Since his fiction debut 44 years ago, Ghost of Henry James, David Plante has written a new book every couple years. His best known works form the gay-vague Francoeur trilogy -- The Family, The Country, The Woods -- about a French-Canadian American family with Native American ancestry and seven sons, just like his own.
In 2009 Plante published his wonderful 19th book, The Pure Lover [Kindle], a remarkably concise memoir of his nearly forty years with his Greek partner Nikos Stangos, four years his senior. Richard Labonté chose it as a favorite of 2009 and Pulitzer- winning critic Michael Dirda said, "out of the fragments, Proustian moments and sharply felt memories of a happy and painful past, David Plante has made a lovely book, joyful, plangent and true."

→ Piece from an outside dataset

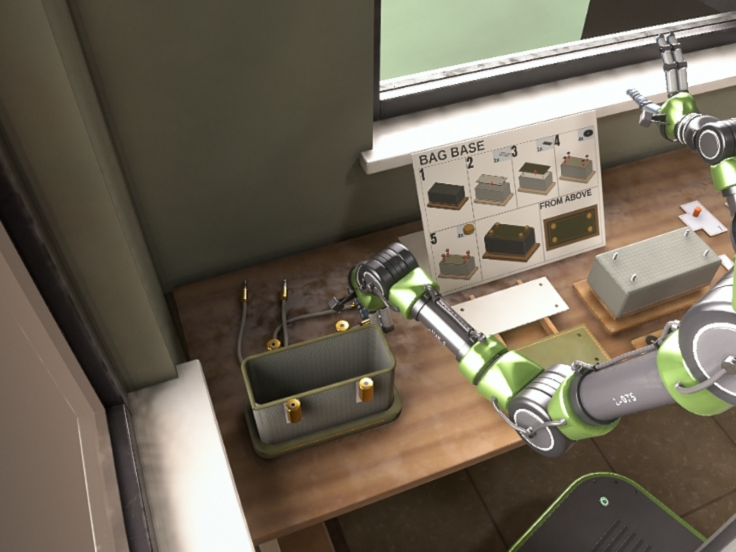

Last September he published his diaries, which Caleb Crain named his favorite queer book of 2013: "Halfway through Becoming a Londoner [Kindle], a diary of the years 1966 to 1986 illustrated with photos and art, the novelist David Plante records that two friends 'tell me I drop names.' Indeed, Stephen Spender, Frank Kermode, Francis Bacon, Harold Acton, David Hockney, R. B. Kitaj, Philip Roth, and Sonia Orwell are major figures, and Forster, Auden, Isherwood, and Ashbery make cameos. Plante is amusing and illuminating about all. Even better, the diary is a moving portrait of the love that Plante shared with his boyfriend Nikos Stangos, a celebrated editor."